Now the American College of Obstetricians and Gynecologists recommends offering Down syndrome screening to all pregnant women. A Dec. 31 AP story in the Star Tribune explained why invasive tests such as amniocentesis were previously offered only to pregnant women older than 35, and why advances in noninvasive testing now make it “safer” to offer the test to all 4 million women who receive pregnancy care each year.
The new, noninvasive prenatal screening involves both ultrasound and lab testing done in the first 3 months. Almost all fetuses with DS can be detected with fewer women requiring amniocentesis, a painful diagnostic procedure that has a small but real risk of miscarriage.
I am all for decreasing unnecessary medical tests and for increasing the accuracy of the testing that we do. But I also support responsible use of medical resources, prudent public policy, truly informed consent, and ethical consistency. The newly promoted testing for DS deserves critical examination on all these accounts.
As physicians, we have many motivations to offer screening tests, not the least of which is fear of a potential lawsuit for a failed diagnosis. To be fair, most of my colleagues are simply motivated by a desire to maximize choices for patients. Abortion is not always chosen. Prenatal diagnosis is a major advance in obstetrics when it allows appropriate care at birth. But is facilitating the prenatal destruction of “less-than-perfect” life a medical advance?
Some published cost-benefit analyses ominously promote DS screening using the “cost” to society of a DS life and the cost of tests and abortion. At best, this is an affront to parents who were told their DS child would never be able to count change, but now functions as a productive taxpaying member of society. And the $1,000 or more that testing will really cost for each pregnant women is going to be a health care bank-breaker.
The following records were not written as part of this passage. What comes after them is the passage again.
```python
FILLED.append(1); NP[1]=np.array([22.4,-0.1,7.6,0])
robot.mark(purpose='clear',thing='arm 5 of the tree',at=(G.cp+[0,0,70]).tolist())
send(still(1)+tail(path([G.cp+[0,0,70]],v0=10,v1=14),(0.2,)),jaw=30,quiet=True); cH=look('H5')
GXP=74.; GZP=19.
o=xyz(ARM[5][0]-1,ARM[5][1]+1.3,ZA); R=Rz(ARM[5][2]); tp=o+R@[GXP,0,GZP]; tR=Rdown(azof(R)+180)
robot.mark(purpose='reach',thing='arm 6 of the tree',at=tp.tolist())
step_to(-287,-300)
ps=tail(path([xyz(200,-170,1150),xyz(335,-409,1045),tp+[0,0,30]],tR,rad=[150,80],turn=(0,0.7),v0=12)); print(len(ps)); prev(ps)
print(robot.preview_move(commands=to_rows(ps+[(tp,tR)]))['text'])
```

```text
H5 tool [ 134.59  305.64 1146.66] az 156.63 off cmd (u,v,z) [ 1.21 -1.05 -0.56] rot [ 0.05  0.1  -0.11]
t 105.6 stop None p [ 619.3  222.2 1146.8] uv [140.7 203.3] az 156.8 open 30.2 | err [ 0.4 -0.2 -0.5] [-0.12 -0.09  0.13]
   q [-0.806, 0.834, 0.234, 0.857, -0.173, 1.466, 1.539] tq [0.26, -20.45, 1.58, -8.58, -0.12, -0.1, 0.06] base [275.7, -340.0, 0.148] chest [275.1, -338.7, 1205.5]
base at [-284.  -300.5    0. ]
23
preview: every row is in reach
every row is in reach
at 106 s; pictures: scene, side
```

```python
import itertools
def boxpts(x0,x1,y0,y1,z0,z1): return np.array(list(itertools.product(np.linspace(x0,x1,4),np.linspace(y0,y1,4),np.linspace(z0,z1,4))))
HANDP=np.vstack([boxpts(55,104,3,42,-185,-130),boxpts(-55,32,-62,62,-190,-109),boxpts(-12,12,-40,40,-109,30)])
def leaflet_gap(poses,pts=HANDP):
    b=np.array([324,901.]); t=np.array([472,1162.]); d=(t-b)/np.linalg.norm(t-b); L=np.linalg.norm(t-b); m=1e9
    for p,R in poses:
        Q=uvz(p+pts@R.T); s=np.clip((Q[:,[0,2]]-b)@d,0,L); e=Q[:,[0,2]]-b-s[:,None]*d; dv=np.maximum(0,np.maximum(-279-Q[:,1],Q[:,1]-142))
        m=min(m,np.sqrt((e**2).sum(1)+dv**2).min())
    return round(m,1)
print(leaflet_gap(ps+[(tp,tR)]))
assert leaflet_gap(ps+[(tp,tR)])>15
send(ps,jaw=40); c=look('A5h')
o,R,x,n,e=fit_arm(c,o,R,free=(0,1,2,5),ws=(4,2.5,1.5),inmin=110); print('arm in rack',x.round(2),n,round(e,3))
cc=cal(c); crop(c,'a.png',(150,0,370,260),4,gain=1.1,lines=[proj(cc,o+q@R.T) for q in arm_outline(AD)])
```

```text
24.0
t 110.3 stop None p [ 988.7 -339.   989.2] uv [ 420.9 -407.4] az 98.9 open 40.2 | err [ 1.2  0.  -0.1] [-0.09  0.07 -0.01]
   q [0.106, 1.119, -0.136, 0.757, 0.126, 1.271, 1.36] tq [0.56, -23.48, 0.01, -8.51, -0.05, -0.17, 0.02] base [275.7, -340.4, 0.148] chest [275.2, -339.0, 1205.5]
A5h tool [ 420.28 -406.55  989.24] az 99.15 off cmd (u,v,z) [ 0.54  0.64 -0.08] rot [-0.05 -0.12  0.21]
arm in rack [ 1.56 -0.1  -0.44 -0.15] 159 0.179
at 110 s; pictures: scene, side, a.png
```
Is decisionmaking truly informed when screening is offered using questions such as, “You want to do everything for your baby, don’t you?” Prenatal diagnosis is a mix of conflicting, unacknowledged and sometimes hidden agendas. Many women tell me of the subtle and overt pressure that they have felt to undergo prenatal screening and to have an abortion if DS is found.
The promotion of DS screening is analogous to supporting equal educational opportunity for children as long as they make it to school, while allowing and even encouraging overt discrimination toward some kids at the bus stop. This kind of ethical incoherence is unsustainable in a truly caring society.
Steven Calvin is a Minneapolis physician and cochair of the Program in Human Rights and Health at the University of Minnesota.